One more object of the present disclosure is to provide an integral air valves and reactor assembly for a metal hydride heat pump which gives uniform air distribution in the reactor.
It is still another object of the present disclosure to provide an integral air valves and reactor assembly for metal hydride heat pump which is compact, light in weight, and height which decreases the drag forces on the vehicle or which the pump is mounted.

Other objects and advantages of the present disclosure will be more apparent from the following description when read in conjunction with the accompanying figures, which are not intended to limit the scope of the present disclosure.

SUMMARY
In accordance with an embodiment of the present disclosure, there is provided a device for cyclic switching of heat transfer mediums in a metal hydride heat pump, said device comprising:
a first heat exchanger and a second heat exchanger;
a first valve and a second valve positioned between said heat exchangers, said first valve and said second valve are separated by a partition such that each valve defines a plenum for connecting internal ducts;
a shell for containing said heat exchangers and said valves, said shell is adapted for defining flow paths for plurality of heat transfer mediums, in which each of the flow path transits through one of said heat exchangers via a means selected from one of said valves and one of said internal ducts.

Preferably, in accordance with the present disclosure, each of said first valve and said second valve comprise a flap for changing the valve position during changeover of the reactor cycle. More preferably, said flap of said valves comprises an automated drive mechanism for changing the valve position. Furthermore, valves are four-port two position valves.

Typically, in accordance with the present disclosure, said first valve and said second valve are aligned one above the other defining said plenum therebetween.

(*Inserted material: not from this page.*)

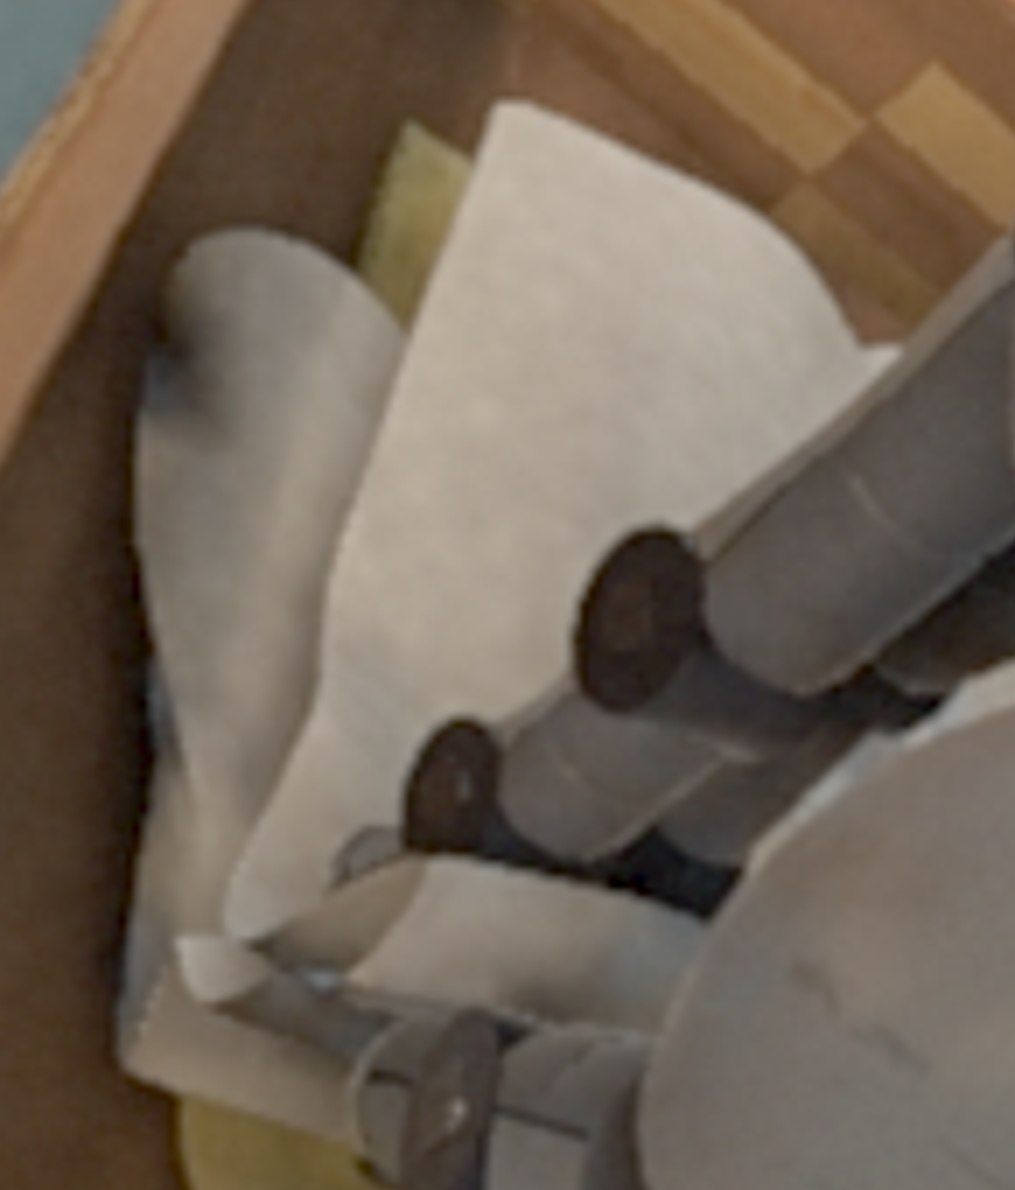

In accordance with an alternative embodiment of the present disclosure, there is provided a device for cyclic switching of heat transfer mediums in a metal hydride heat pump, said device comprising:
a first heat exchanger unit positioned between a first valve and a second valve;
a second heat exchanger unit positioned between said first valve and a third valve;

a first shell including said first heat exchanger unit and a second shell including said second heat exchanger unit, each of said shells are adapted for defining flow paths for plurality of heat transfer mediums, in which each of the flow path transits through one of said heat exchanger units via a means including said first valve and one of said second valve and said third valve.

Preferably, in accordance with the present disclosure, each of said first valve, said second valve and said third valve comprise a flap for changing the valve position during changeover of the operation cycle.. More preferably, said flap of said valves comprises an automated drive mechanism for changing the valve position. Furthermore, said first valve is a four-port 2 position valve and said second valve and said third valve are three-port two position valves.

Preferably, in accordance with the present disclosure, each of said heat exchanger units has an arrangement that can be vertical, horizontal, inclined, L-shaped or Horse-shoe shaped.
Both of said first heat exchanger unit and said second heat exchanger unit either comprise a refrigerating alloy or a regenerating alloy.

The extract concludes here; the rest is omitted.